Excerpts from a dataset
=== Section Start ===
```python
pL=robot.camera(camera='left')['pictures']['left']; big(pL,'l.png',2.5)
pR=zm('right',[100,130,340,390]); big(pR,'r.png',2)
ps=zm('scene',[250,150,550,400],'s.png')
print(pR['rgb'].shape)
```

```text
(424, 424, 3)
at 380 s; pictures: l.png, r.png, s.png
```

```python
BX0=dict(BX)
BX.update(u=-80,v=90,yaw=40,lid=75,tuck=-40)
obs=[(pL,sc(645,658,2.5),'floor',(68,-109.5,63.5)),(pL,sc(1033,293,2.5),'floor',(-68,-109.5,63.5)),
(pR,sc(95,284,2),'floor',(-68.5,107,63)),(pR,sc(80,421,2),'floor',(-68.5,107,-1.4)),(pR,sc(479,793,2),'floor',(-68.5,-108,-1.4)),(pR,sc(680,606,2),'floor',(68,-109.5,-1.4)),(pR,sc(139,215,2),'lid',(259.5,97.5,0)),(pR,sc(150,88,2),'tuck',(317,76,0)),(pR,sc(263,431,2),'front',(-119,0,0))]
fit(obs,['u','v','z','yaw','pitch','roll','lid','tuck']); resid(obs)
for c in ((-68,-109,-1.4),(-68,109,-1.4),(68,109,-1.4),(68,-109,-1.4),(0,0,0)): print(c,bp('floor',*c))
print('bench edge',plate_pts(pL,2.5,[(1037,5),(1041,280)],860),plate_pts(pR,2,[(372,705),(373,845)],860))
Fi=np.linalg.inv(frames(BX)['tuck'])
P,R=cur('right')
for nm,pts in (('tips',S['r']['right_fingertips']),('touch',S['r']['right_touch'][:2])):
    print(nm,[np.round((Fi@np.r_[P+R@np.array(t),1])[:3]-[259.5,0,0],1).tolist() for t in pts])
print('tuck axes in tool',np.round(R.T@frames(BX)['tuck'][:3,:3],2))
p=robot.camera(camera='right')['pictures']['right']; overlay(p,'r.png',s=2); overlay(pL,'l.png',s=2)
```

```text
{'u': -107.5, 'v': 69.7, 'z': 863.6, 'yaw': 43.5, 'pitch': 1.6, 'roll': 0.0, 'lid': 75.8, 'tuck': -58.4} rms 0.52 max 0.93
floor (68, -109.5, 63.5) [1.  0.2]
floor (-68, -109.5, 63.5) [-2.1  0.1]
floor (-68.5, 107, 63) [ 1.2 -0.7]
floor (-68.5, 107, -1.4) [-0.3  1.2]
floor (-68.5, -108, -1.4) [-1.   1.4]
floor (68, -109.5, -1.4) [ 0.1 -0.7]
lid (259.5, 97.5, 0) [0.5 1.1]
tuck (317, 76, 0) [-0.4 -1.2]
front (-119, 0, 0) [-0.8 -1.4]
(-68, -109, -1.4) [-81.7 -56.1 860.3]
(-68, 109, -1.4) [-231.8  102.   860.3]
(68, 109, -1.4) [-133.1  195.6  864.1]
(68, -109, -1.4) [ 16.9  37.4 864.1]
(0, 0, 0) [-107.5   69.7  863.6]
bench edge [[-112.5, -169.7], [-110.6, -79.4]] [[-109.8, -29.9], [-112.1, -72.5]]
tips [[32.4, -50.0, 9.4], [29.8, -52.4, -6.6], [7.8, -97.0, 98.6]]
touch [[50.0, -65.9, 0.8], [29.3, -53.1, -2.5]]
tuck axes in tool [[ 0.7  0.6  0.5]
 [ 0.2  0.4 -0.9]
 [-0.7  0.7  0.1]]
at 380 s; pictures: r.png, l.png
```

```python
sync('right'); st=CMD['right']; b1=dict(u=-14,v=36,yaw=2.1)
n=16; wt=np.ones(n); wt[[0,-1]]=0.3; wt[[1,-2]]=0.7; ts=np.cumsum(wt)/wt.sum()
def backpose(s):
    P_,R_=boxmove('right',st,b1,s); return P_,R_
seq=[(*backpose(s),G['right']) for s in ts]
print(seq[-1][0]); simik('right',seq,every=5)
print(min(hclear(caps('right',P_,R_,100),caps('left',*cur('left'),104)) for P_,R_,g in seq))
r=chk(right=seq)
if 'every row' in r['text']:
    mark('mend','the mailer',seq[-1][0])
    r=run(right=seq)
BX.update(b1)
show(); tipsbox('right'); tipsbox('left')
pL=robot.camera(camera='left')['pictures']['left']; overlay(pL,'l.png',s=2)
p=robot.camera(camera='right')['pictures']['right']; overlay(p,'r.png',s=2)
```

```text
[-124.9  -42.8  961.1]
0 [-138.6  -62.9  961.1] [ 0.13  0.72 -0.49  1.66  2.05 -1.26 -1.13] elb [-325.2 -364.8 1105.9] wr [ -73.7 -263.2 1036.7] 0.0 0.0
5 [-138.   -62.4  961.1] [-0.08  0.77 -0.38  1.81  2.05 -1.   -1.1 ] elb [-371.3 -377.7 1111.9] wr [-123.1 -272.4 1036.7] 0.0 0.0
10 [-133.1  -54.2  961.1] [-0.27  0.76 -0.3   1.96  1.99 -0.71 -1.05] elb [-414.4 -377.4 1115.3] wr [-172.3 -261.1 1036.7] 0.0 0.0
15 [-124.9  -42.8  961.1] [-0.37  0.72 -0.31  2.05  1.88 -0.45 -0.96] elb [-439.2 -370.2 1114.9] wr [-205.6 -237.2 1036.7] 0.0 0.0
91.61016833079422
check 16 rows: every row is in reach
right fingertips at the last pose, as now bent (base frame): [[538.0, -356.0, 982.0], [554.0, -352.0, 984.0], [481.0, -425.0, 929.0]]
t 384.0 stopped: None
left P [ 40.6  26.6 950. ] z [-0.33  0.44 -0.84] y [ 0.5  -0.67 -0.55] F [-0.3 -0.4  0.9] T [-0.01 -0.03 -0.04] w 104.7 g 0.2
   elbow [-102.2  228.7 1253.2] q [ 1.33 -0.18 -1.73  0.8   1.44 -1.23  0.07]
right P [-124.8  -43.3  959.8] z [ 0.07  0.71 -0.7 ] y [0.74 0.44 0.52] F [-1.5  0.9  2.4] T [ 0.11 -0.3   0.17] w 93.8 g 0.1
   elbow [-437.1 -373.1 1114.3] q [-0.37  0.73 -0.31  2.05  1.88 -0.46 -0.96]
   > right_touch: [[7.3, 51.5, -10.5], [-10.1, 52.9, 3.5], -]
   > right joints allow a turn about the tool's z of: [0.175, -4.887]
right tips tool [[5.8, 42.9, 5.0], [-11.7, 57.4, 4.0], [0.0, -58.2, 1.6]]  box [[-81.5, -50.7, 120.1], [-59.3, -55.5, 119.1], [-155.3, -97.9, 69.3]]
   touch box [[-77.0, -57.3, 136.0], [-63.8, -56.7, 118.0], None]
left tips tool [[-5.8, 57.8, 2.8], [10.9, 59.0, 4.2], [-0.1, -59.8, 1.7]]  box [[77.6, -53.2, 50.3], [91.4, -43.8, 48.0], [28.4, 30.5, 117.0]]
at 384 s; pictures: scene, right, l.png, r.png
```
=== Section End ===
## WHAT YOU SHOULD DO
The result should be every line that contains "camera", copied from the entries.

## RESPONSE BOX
pL=robot.camera(camera='left')['pictures']['left']; big(pL,'l.png',2.5)
p=robot.camera(camera='right')['pictures']['right']; overlay(p,'r.png',s=2); overlay(pL,'l.png',s=2)
pL=robot.camera(camera='left')['pictures']['left']; overlay(pL,'l.png',s=2)
p=robot.camera(camera='right')['pictures']['right']; overlay(p,'r.png',s=2)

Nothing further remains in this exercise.